Well, now comes the time that I eat my words.
Bryce and Ashley now have me totally addicted to 24. In case you were wondering, oh Fans of 24, the reason this hasn’t happened before is because they only show it on satellite TV here in the UK. But B&A have all the seasons on DVD, so it’s quite easy to keep feeding my addiction.
The problem is now that I’m now having nearly constant dreams about 24. I’m a secret agent, etc. I thought maybe I should share some of these with you, in efforts to rid myself of them and cure me of this disease.
Number One (Or, Day One.)
I’m Agent Forbes, a government agent working with the CTU (Counter Terrorism Unit, for those not familiar with the program), Branson, Missouri Branch.
Weird Al Yankovic has been targeted for assassination by a small Amish community in central Iowa, where Yankovic is scheduled to travel on his way from Waterloo to a show at the Baldknobbers Jamboree Ampitheatre in Branson. They are apparently still bitter about that "Amish Paradise" fiasco, and have been planning this for the last 10 years. Those Amish are crazy. And I can say that here, because my intelligence has told me that they will never see this, for some reason.
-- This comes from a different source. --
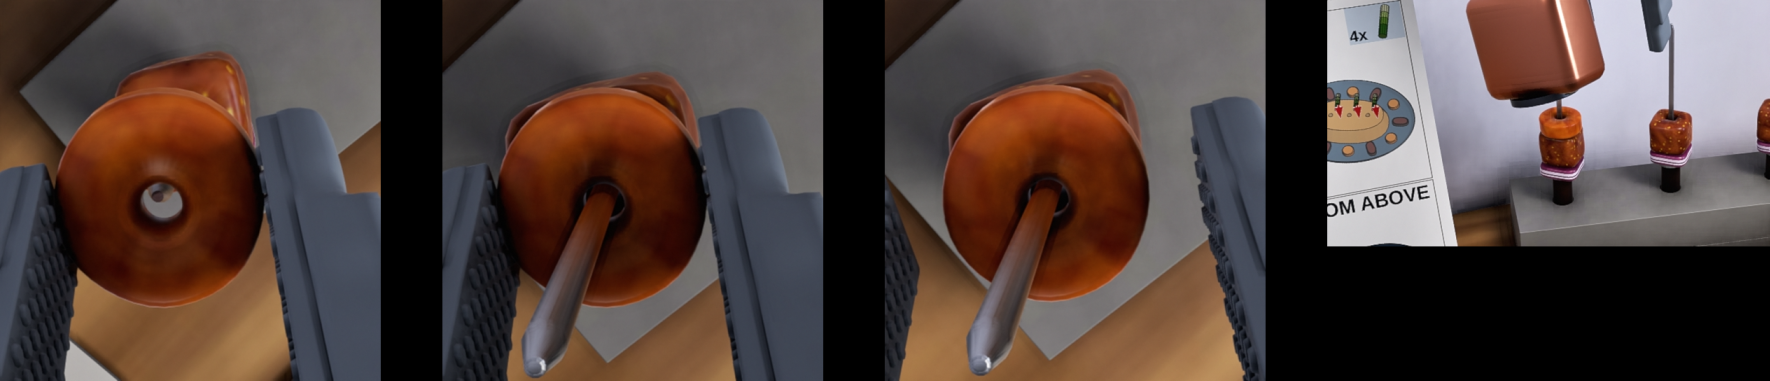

Tony (who has been reassigned to the Branson Unit from LA) and I take a trip up to Iowa. Intelligence has warned us the Amish may be armed. We travel up I-35 from Kansas City. Intel warns us to be on the lookout for a billboard that says : “DISCOUNT QUILTS: OUR PRICES ART INSANE!” Sure enough, there it is. Tony and I look at each other, with a knowing look, because…well, we know. Things.
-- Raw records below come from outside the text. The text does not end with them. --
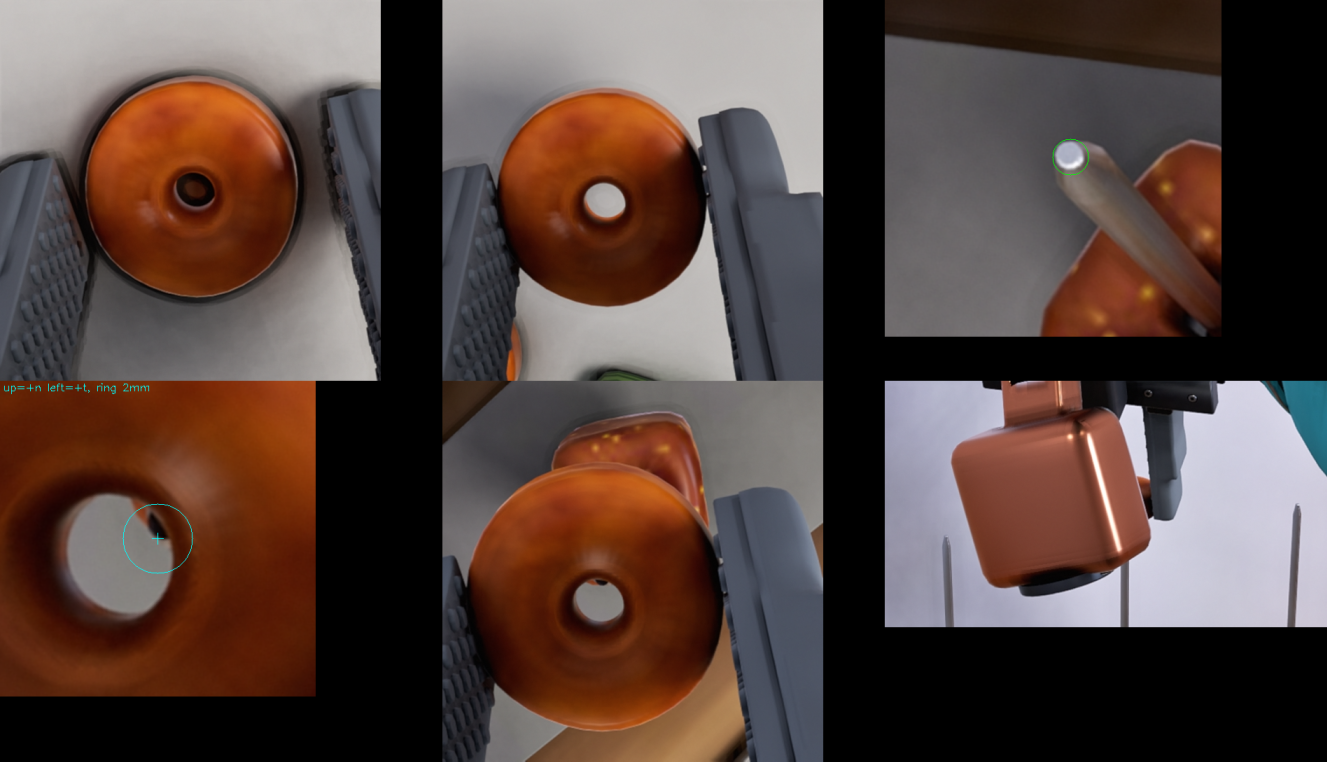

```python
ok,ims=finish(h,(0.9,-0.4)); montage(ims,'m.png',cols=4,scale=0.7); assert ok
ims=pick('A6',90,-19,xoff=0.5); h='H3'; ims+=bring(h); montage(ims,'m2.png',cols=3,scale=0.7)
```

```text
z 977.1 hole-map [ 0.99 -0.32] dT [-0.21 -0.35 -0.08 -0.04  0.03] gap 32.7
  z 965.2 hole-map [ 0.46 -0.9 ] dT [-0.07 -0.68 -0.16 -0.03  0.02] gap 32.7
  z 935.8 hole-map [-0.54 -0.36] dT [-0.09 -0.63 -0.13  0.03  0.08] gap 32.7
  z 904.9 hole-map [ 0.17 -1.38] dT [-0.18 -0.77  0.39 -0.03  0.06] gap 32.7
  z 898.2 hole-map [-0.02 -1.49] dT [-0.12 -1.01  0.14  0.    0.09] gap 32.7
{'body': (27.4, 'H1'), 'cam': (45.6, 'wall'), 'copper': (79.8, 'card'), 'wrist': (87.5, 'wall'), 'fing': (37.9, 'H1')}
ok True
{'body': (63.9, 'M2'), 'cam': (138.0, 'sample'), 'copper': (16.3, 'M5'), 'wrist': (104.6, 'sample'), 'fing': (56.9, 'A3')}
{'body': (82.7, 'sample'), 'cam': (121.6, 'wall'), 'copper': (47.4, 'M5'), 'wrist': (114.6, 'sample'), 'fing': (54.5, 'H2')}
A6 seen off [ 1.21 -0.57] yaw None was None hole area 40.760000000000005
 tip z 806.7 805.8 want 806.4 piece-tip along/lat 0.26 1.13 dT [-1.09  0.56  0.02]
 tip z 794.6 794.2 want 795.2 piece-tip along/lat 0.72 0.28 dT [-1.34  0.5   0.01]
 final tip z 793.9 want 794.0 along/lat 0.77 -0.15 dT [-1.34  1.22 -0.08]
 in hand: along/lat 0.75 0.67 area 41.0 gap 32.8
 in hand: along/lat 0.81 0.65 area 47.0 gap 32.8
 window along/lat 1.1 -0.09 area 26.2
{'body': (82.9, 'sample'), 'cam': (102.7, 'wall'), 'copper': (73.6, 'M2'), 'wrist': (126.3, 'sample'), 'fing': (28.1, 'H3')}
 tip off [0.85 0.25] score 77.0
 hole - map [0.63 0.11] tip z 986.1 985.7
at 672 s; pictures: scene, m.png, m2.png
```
Turning right at the Big Red Barn of Yarn, we park in a cornfield, so as not to give away our location. Thankfully, we’ve come prepared with a car painted entirely as a cornfield. CTU is always prepared. We call into the office, and are told in hushed tones to be on a lookout for a black buggy with a large orange triangle on the back. This is unhelpful. We explain to Stupid Mike, one of our office minions, that we’re gonna need more information.
Stupid Mike calls back 5 minutes later with more intel. The buggy we are looking for has a “How’s My Driving?” bumper sticker. The driver is wearing old-timey clothes, and has facial hair. No tattoos or piercings. That’s more like it, Stupid Mike. Now get back to work.
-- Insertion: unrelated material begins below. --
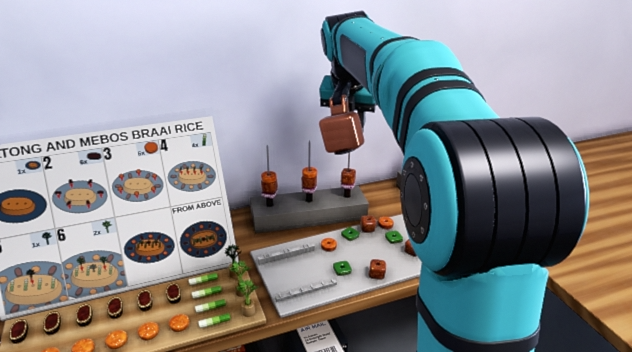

12 minutes later, the Buggy in Question goes past. Tony and I look at each other again, knowingly. There’s no time to makeout, we’ll have to save that for later.
Tony turns the key on the Cornmobile, and within seconds, we’ve cut Old-Timey off. We’ve caught him off guard. Tony and I surround him, and each point three guns at him, just in case he tries to get away. Old-Timey is scared shitless. His hoe and butter churn are no match for six guns. We cuff him, and take him to the cellar of Big Red Barn of Yarn, which has already been set up by our team for interrogation.
I am assigned to interrogation, since I know the Midwestern mindset. Old-Timey is tough, and he ain’t talking. I threaten to make him shave, and he’s squirming in his chair. I then yell that if he doesn’t cooperate, he’ll have to miss the barn-raising this weekend for the Olsen’s down the road. He starts to cry, but still ain’t talking. Finally, I threaten to sew buttons onto all his clothing. I can do it, Old Timey, I can. Because I’m CTU. He finally cracks.
Old-Timey, whose real name is apparently Jebidiah, tells me that the ambush is being led by some guy called Harrison Ford, who goes by John in the Amish Underground. It’s going to happen at 7:02pm, as Weird Al is making his way through the town. I throw a button at Jeb in disgust, and walk out of the interrogation room. There’s not much time.
Tony and I decide it’s best to go undercover. It’s a good thing I brought my bonnet, and remember my Pennsylvania Dutch, from when it took it in school.
We ditch the Cornmobile, and decide to hang out at Ye Olde Shoppe, til it’s closer to 7:02. We call ahead and request full Secret Service security for Weird Al. And no, in case you’re wondering, there was no other route between Waterloo and Branson. If this whole thing doesn’t go down, Weird Al will have to keep looking over his shoulder his entire life. And we don’t want that. National Security is at stake. A little.
At 6:56, Tony and I jump a fence in one smooth and effortless motion to take our positions in the cornfield surrounding Rural Route 11.
Between 6:56-7:01 PM, we take out 692 Amish men with only a pair of sheep shears, a quilt, three hook-and-eye clasps, and some butter. We take 17 women and children into custody, who are later released, having given us information on a suspected Mennonite terrorist branch plotting to bomb Silver Dollar City next month.
Tony and I makeout.
Tony and I call Milo, who sends a chopper from Chopper Command. We make our way back to Branson, stopping only for fireworks and some good cheese in Osceola.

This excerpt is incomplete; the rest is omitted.